С тех пор невыносимое горе заполнило мою душу от страшных потерь. Я теперь так хорошо знаю, что это такое: невыносимое горе. Это когда огненный шар изнутри выжигает тебя полностью. Ты хочешь кричать от этого страшного огня, но не можешь. Крик раскаленным огненным комом стоит в горле и не дает дышать. Говорят, что время лечит, не верьте – не лечит. Просто душа твоя становится словно каменной. Мертвой.
2
Владивосток меня потряс. Я, жительница Кавказа, больше привыкшая к горным пейзажам, здесь откровенно растерялась. На море мы, конечно, ездили, но то, что я сейчас увидела – потрясло до глубины души. Город находится между бухтами Золотой Рог и Уссурийский залив. Природа тут какая-то фантастическая: красивые сопки, море неправдоподобно бирюзового цвета. А какое яркое искрящееся в воде солнце! Благодаря солнечным бликам, которые словно играют над морской синевой, отражаясь и преломляясь, у меня создалось впечатление, что солнце играет с морем, как кот с мышкой. И в довершение всего этого чуда – сотни кораблей у причалов. Какие же они красавцы: огромные и белоснежные. Мне кажется, что я попала в какой-то фантастический мир. Потому что здесь, на самом краю света, такого великолепия просто не может быть.
Сегодня православная Пасха. Все вокруг радуется Светлому дню. Звонят церковные колокола, переливаясь дивной музыкой.
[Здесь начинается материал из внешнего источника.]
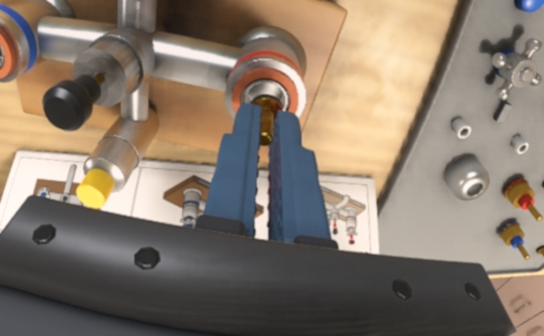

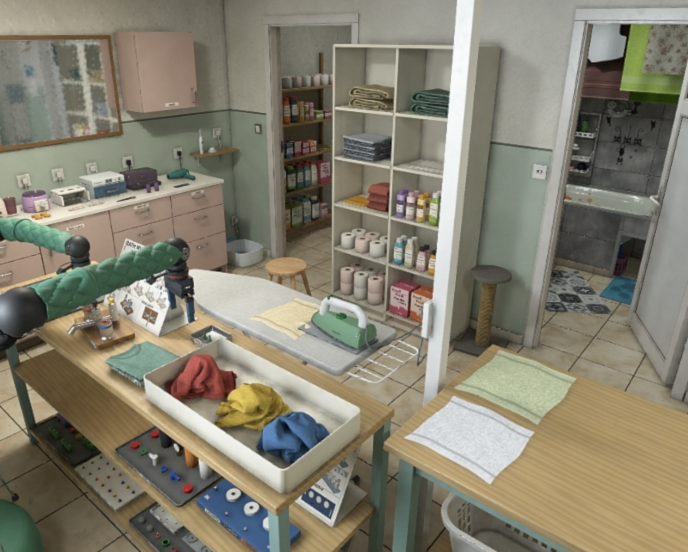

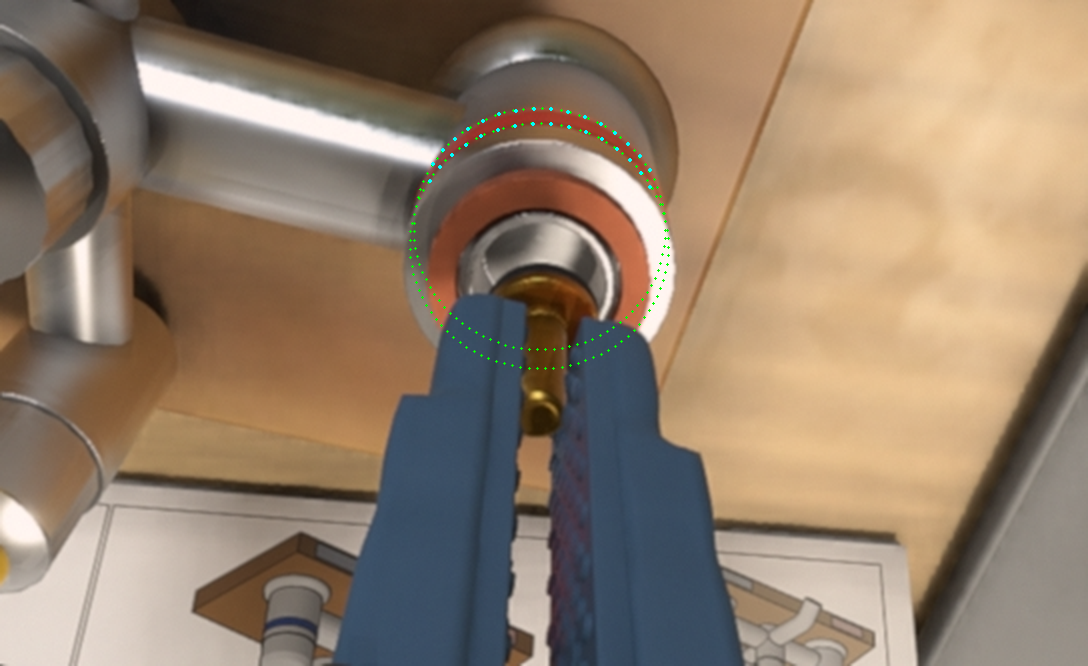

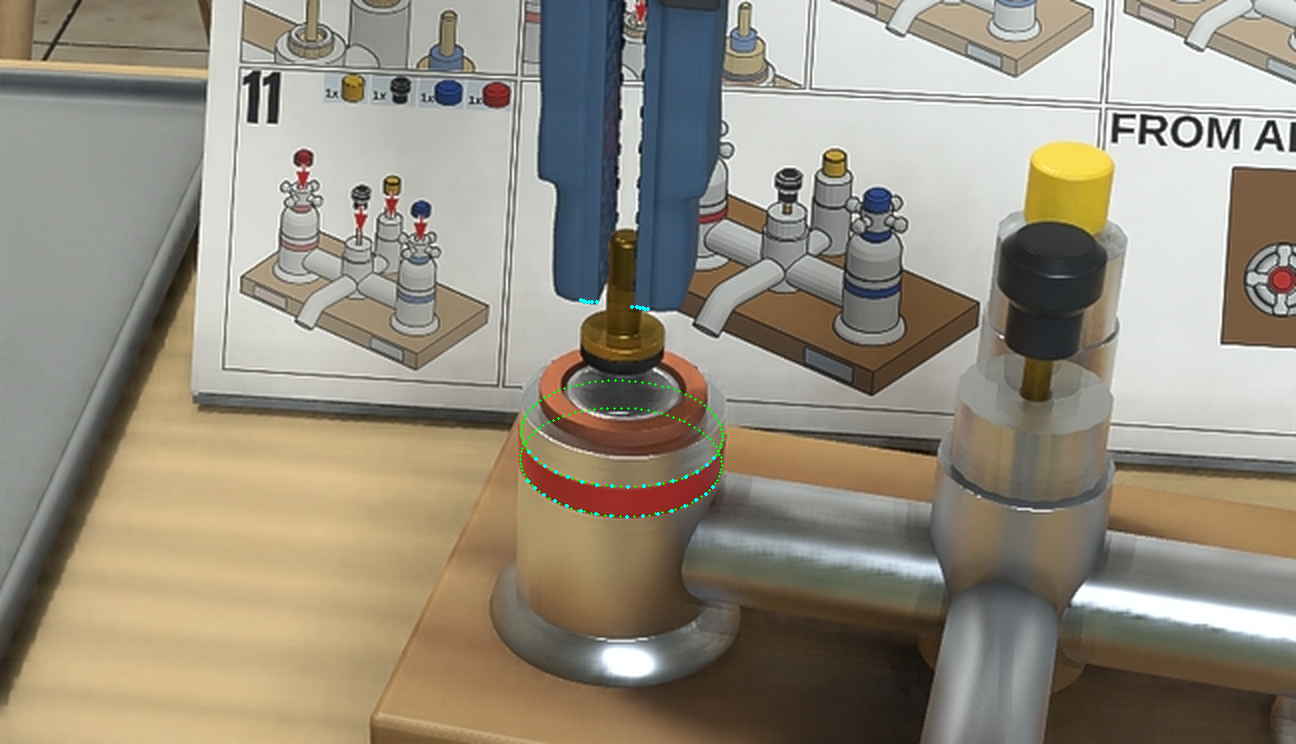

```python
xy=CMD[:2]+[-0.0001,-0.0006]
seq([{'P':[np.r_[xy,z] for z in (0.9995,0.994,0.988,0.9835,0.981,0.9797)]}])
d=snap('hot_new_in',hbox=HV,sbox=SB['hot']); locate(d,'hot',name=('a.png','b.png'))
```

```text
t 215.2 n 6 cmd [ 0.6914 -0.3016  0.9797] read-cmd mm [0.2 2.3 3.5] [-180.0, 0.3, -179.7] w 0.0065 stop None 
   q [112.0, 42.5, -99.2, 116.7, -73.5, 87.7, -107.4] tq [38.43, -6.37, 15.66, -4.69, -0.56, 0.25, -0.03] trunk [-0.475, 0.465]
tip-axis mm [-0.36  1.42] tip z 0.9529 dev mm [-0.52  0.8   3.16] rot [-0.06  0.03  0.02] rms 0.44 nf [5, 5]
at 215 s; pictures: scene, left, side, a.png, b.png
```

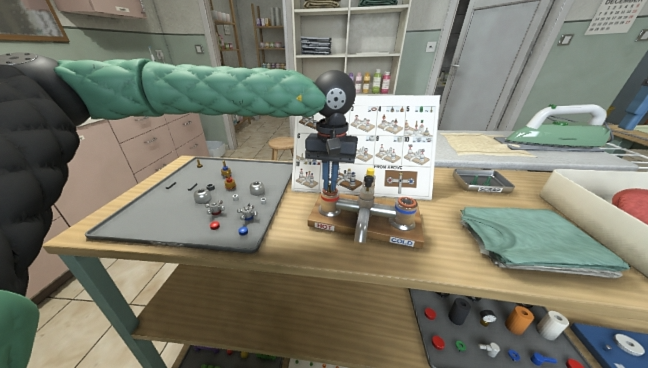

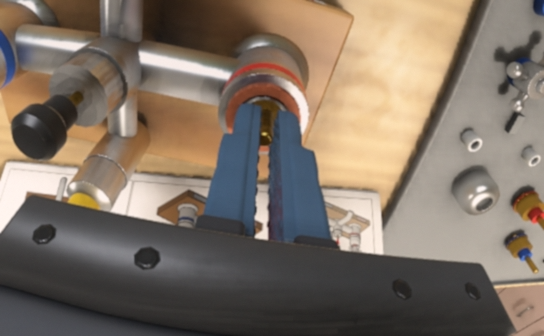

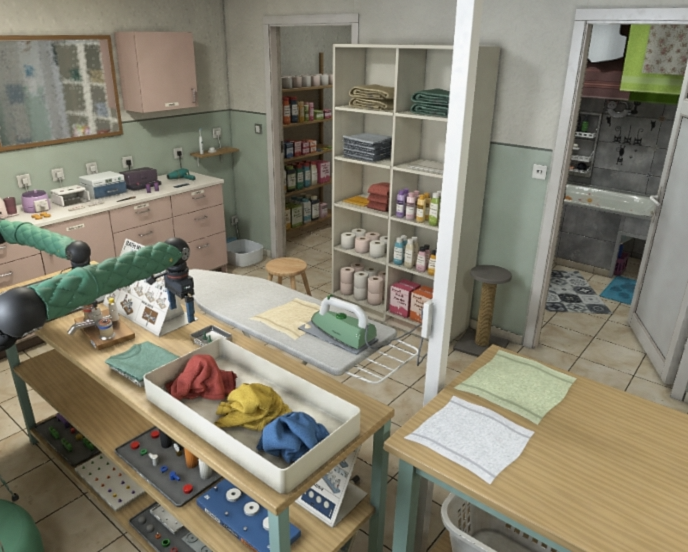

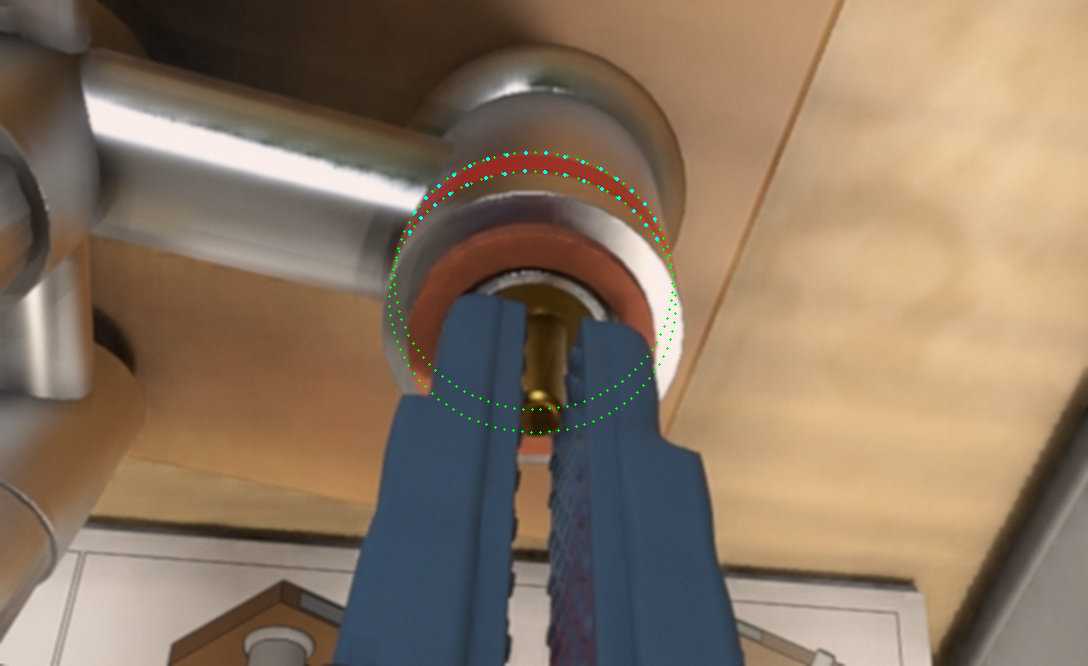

Таким я на всю жизнь и запомнила Владивосток – искрящимся, ярким и фантастическим.
– Мам, рот закрой. А то перед людьми стыдно, – тихий голос сына вернул меня на грешную землю.
– Ну, да, ну, да, – а сама все таращусь на необыкновенную красоту.
И никак не могу поверить, что это все наяву. У меня даже непроизвольно рот открылся. Поймав себя на этом маленьком преступлении, я невольно улыбнулась. И почему-то именно в эти минуты у меня появилась уверенность, что теперь у нас все будет просто отлично.